The junior quarterback may be a transfer from Duke, but he’s not new to the Trojans. Schroeder grew up in the heart of USC quarterback country, and spent his youth watching Norm Chow coach Carson Palmer and Matt Leinart at USC.

As a senior in 2008, Schroeder was interested in USC along with the rest of the major California schools. But it just wasn’t in the cards to stay home, when you consider that at that time, Matt Barkley was a prize commit for the Trojans, and Andrew Luck was redshirting his freshman season at Stanford, waiting for his chance to blossom under Jim Harbaugh.

So given Schroeder’s academic prowess that included a 3.9 high school GPA, an offer from Duke was too hard to pass up. And right on cue, the lefty took no time to graduate from the highly acclaimed university, in just three and a half years.
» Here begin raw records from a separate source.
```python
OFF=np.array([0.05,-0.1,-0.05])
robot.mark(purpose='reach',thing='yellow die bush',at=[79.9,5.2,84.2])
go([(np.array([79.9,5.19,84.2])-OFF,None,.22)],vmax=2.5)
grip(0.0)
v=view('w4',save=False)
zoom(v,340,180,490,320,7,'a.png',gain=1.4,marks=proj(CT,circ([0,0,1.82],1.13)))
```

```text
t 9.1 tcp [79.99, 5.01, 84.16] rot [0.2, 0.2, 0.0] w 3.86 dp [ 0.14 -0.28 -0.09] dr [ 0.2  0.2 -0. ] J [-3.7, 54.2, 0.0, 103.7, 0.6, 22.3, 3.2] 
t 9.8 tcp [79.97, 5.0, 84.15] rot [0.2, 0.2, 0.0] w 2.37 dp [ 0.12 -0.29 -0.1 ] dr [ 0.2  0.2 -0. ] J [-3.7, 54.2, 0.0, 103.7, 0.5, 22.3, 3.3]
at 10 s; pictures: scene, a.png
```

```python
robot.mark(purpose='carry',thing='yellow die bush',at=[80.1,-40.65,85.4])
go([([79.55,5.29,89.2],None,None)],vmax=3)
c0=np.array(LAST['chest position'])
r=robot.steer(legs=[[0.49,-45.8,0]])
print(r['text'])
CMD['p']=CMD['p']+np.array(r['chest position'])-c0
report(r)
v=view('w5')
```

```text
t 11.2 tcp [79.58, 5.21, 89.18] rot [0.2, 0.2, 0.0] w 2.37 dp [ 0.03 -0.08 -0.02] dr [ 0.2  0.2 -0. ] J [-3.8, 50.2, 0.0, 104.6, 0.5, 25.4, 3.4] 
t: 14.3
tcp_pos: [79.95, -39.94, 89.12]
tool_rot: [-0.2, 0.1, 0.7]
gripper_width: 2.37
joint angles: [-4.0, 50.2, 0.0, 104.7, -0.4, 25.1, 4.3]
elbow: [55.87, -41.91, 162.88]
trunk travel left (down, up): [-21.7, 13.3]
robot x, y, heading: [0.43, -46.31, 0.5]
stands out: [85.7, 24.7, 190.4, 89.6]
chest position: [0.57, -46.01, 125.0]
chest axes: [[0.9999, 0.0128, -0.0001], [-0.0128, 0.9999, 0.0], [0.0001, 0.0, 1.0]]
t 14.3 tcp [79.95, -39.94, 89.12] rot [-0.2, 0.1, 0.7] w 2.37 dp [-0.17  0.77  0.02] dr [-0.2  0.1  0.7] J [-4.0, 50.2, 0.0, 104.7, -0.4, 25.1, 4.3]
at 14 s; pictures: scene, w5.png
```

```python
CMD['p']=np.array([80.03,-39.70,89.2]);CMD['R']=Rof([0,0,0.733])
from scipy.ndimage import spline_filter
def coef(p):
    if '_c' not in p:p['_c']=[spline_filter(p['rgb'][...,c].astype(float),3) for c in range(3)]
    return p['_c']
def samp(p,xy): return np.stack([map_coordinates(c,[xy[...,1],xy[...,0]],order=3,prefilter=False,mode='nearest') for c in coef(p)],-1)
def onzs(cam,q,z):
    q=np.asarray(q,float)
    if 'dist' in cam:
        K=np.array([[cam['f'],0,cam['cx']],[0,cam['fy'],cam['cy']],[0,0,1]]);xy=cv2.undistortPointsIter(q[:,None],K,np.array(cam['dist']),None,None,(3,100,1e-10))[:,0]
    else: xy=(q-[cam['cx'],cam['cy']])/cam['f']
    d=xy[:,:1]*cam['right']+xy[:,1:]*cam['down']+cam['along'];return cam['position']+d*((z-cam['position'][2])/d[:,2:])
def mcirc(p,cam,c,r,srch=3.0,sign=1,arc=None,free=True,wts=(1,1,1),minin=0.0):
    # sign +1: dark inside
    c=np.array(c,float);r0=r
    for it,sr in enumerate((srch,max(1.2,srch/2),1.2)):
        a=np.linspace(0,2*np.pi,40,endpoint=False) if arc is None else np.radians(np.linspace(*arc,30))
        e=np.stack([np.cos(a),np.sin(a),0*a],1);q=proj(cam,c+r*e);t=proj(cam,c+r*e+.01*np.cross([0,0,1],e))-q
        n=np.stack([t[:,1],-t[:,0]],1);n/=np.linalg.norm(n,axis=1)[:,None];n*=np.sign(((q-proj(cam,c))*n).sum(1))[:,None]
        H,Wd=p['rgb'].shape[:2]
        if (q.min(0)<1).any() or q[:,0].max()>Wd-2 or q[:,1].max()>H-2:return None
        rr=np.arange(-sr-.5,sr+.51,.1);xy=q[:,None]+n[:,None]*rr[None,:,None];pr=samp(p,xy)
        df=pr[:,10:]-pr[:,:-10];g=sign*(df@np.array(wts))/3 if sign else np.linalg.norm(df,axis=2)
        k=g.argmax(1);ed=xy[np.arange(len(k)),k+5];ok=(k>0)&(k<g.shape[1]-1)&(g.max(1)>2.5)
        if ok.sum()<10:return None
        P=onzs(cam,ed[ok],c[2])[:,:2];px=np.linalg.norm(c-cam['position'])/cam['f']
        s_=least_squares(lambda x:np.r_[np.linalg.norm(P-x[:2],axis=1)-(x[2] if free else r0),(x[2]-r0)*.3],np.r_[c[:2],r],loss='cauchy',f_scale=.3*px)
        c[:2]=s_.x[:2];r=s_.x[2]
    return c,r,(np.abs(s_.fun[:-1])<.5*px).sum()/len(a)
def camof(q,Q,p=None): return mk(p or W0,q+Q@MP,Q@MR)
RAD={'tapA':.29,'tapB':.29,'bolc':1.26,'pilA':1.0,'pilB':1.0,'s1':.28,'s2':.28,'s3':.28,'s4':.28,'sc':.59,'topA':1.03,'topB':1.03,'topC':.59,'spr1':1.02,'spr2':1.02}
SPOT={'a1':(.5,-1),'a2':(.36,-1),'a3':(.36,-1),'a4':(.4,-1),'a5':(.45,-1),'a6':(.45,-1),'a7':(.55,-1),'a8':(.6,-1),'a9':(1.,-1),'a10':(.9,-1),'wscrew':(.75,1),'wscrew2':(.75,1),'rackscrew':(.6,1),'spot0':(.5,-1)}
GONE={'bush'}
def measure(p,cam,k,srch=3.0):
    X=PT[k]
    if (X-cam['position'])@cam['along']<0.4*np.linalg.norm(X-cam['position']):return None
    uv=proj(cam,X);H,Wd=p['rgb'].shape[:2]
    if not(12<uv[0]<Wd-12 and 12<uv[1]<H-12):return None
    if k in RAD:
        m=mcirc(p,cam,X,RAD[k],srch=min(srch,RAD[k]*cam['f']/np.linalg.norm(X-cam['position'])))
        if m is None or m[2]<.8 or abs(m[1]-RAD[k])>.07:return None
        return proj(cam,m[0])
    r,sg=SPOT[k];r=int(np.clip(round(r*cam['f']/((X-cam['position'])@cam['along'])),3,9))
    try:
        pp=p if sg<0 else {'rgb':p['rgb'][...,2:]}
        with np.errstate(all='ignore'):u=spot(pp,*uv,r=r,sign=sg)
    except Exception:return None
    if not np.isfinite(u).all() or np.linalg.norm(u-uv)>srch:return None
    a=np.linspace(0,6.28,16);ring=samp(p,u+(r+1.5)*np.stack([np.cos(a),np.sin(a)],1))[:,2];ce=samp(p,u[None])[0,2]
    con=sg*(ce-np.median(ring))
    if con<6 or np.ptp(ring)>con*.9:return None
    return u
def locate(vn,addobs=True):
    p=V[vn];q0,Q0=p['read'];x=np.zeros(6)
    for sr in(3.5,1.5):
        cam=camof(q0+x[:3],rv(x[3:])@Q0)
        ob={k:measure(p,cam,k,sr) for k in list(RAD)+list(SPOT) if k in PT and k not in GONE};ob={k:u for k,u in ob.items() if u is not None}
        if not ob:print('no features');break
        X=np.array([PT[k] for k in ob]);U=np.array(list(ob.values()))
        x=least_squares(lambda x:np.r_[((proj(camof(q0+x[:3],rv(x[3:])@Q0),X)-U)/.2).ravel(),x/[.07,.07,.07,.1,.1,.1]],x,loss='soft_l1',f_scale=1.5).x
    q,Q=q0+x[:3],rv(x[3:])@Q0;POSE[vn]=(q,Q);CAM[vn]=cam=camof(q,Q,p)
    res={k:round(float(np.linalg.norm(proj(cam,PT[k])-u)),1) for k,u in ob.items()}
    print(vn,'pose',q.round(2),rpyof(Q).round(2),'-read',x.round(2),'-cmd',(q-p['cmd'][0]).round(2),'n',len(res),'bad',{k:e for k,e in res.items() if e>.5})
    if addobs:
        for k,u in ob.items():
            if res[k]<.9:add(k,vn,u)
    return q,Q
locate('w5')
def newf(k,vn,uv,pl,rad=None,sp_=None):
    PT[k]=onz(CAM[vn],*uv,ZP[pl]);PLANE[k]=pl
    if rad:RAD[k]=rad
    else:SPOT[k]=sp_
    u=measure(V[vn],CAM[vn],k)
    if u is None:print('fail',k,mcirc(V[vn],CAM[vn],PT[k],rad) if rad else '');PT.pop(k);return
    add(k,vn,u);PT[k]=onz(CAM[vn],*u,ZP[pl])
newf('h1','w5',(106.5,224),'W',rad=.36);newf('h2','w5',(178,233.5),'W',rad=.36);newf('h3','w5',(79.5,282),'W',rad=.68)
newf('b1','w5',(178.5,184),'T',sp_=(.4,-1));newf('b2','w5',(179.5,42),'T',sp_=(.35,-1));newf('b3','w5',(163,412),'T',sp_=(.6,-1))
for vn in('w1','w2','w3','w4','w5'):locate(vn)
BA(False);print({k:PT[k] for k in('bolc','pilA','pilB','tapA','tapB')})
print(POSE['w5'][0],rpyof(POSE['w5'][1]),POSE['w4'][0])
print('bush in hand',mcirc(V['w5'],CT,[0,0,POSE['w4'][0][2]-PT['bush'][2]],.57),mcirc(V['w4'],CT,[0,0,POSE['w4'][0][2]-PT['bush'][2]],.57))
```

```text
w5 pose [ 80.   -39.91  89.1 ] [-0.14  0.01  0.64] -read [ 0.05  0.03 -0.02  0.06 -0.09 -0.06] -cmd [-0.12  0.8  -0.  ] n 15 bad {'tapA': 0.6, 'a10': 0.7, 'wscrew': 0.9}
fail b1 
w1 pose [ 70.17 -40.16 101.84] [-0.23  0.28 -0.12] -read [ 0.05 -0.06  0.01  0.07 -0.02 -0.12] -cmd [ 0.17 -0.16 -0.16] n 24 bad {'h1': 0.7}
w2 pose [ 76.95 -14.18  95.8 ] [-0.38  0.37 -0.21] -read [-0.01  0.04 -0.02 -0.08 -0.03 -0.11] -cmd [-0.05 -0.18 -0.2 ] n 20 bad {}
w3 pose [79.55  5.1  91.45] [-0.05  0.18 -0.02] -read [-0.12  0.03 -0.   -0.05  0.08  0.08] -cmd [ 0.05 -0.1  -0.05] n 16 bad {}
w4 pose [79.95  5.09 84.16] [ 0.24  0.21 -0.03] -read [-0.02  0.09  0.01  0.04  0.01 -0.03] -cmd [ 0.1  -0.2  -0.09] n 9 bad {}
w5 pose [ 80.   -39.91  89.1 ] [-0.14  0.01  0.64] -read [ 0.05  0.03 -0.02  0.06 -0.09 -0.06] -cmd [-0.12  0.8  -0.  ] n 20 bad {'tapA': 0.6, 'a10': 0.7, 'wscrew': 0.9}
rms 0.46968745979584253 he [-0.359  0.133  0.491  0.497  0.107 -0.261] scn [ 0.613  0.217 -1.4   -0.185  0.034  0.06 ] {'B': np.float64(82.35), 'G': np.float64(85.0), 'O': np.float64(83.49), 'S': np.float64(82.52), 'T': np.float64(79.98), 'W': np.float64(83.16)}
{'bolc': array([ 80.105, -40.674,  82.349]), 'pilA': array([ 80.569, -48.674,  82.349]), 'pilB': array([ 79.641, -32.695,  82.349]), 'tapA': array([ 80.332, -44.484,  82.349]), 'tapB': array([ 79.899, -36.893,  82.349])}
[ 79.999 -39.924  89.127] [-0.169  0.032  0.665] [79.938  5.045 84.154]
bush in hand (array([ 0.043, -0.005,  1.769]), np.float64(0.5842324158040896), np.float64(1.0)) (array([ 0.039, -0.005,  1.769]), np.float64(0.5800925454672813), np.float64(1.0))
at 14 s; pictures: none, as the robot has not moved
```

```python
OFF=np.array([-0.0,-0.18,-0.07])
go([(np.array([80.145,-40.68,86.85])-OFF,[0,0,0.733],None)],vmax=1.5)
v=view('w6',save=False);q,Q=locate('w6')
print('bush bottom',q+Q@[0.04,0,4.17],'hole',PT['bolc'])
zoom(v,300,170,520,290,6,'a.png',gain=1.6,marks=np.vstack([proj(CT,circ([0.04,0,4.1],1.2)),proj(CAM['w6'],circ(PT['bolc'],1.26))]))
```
Fast forward through three seasons on the bench at Duke, and Schroeder is finally set to have his number called. Sure, he didn’t start at Duke, which is considered to be an inferior program to Hawaii, but it doesn’t mean he doesn’t have the talent. Schroeder was the 29th ranked quarterback in the Class of 2009 according to ESPN, ahead of Norm Chow’s former quarterback at Utah, Jordan Wynn, as well as TCU’s Casey Pachall and former ASU quarterback Brock Osweiler.

He’s a soft throwing lefty much in the style of Matt Leinart, and he could very well be a perfect fit for Norm Chow’s reclamation project, and we’ve seen time and time again what great offensive coaches can do with talented yet wayward quarterbacks before (read: Hawaii’s Colt Brennan and every Texas Tech quarterback under Mike Leach). Granted that Chow’s offense isn’t an attack that breeds a ‘system quarterback’ like the aforementioned, but he’s shown plenty of times in the past how we was able to make obscure quarterbacks become household names, like Steve Sarkisian for example, who was recruited to BYU as a junior college transfer from El Camino College in Torrance.

Schroeder was a dark horse going into fall camp for the Warriors, but his swift rise to the top of the depth chart says a lot about the fire and talent he has within. Hawaii might be 40 point underdogs to the No. 1 ranked team in his first career start, but that kind of stuff didn’t stop Tavita Pritchard from being gritty.